誤読と曲解の読書日記

読書の感想を書く日記です。あと、文具についても時々。

ゾラのみせる別の一面/エミール・ゾラ『水車小屋攻撃 他七篇』岩波文庫

軽々とした自由なゾラの筆致を味わう短篇集

エミール・ゾラ作 朝比奈弘治訳 『水車小屋攻撃 他七篇』岩波文庫。本書はエミール・ゾラの中篇、短篇、掌編小説を8作品収めたものである。
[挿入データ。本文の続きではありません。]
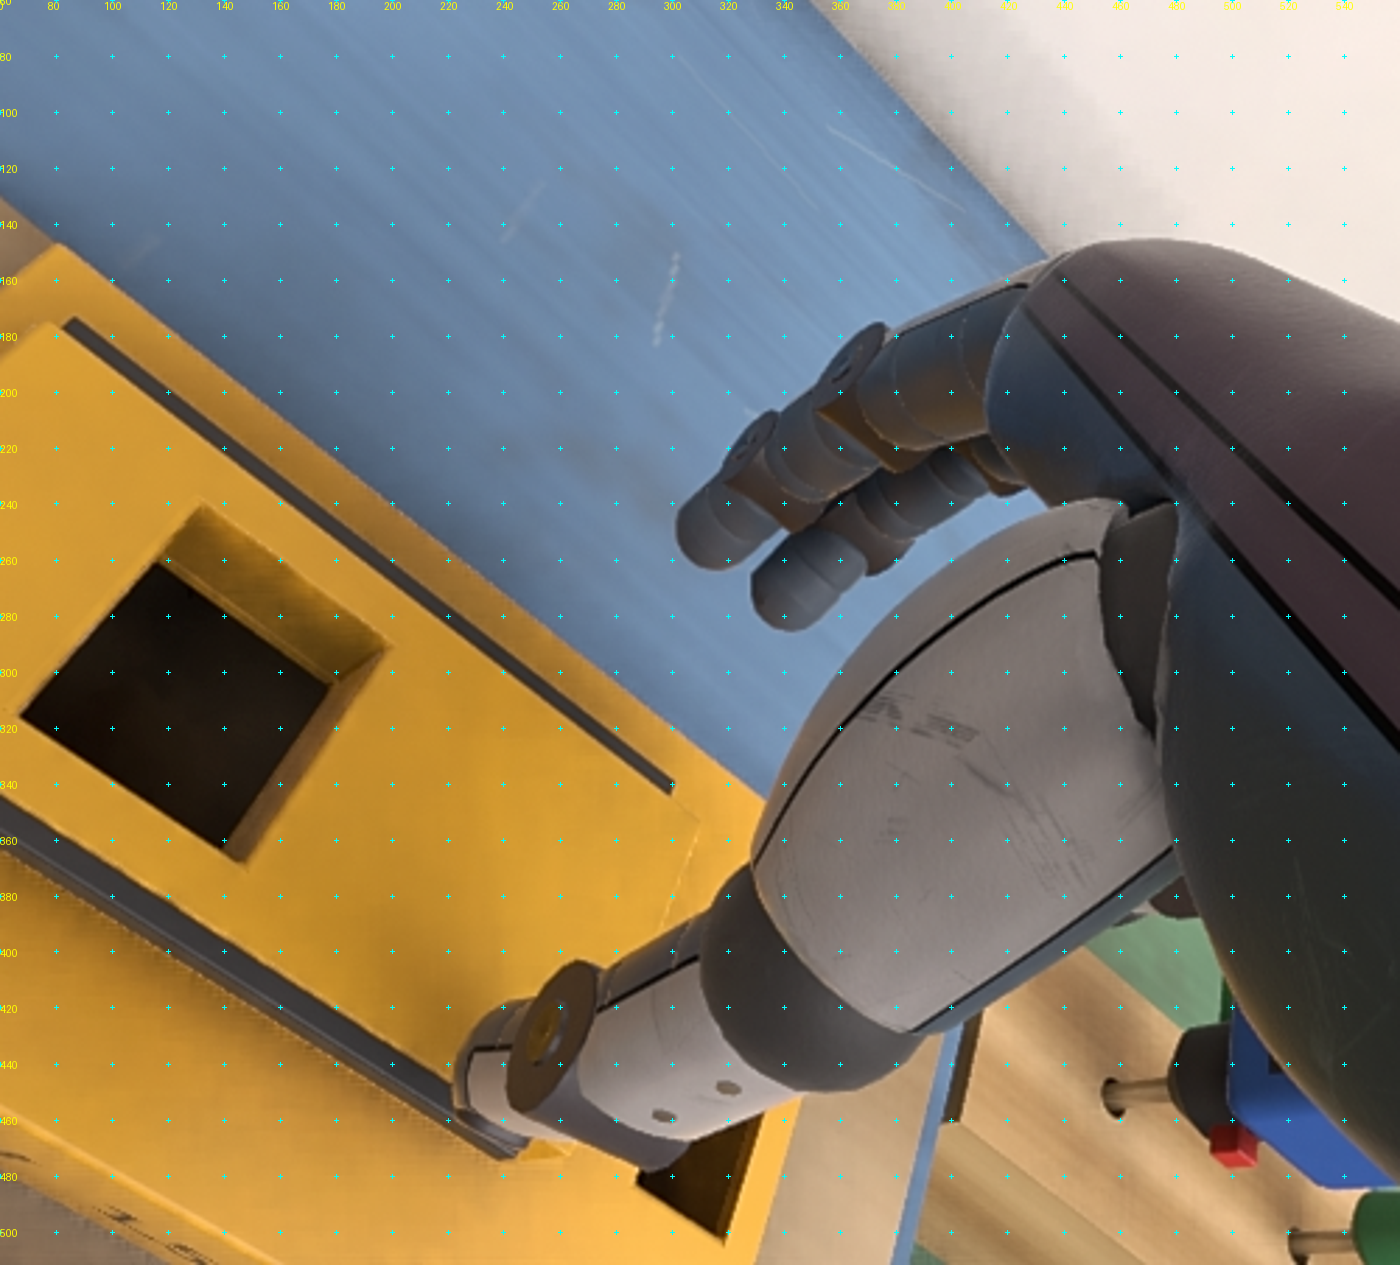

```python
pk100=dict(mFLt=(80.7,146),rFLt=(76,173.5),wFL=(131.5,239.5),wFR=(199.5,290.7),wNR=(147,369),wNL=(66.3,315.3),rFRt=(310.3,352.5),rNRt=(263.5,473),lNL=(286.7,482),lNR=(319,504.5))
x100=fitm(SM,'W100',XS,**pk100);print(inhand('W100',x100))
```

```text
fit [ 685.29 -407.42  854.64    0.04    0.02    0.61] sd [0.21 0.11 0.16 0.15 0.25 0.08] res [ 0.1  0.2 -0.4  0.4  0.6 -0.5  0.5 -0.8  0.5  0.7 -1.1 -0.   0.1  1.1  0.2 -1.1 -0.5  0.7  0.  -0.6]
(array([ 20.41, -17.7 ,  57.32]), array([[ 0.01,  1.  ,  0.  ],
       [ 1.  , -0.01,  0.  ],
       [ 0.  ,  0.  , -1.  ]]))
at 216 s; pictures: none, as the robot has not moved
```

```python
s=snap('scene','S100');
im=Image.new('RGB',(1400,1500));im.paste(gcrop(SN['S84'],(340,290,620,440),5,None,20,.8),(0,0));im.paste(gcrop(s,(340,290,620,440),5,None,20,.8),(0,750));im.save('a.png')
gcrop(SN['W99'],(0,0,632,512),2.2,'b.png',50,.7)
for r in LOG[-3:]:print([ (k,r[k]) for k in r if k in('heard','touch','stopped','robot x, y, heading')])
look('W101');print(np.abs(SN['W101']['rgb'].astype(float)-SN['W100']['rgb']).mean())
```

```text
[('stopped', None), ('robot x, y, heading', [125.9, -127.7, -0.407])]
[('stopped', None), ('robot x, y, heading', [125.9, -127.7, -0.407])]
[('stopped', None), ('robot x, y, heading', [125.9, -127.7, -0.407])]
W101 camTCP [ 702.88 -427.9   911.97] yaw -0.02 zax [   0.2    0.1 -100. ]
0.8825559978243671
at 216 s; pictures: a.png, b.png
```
エミール・ゾラというと、『居酒屋』や『ナナ』といった重厚で長大な小説を書く作家として知られている。ゾラの書く長篇小説は、山から切り出した巨大な石材をひとつひとつ丁寧に積み上げ、長い時間をかけた末に巨大な建造物が姿を表す(が、やがてそれがゆっくりと朽ち、崩れてゆく)という感じだ。

しかし、こちらの短篇集に収められた作品を読むのは、目の前にある風景を描いたスケッチや、少し大きめのサイズの絵画を鑑賞する感覚に近い。もちろん、だからと言って物足りなさみたいなものがあるわけではない。むしろ、重厚で長大な長篇小説とは違った、軽々とした自由なゾラの筆致を味わうことができる。


※以下、ネタバレ的な要素が含まれています。

ゾラの才能の豊かさ

本書のタイトルにも使われている短篇「水車小屋攻撃」は、戦争の愚かさや虚しさを浮き彫りにした佳作。古い水車小屋のあるのどかな田舎町が舞台。人間の生命は、戦争という巨大な力によっていとも簡単に生殺与奪の権を握られてしまう様子を描く。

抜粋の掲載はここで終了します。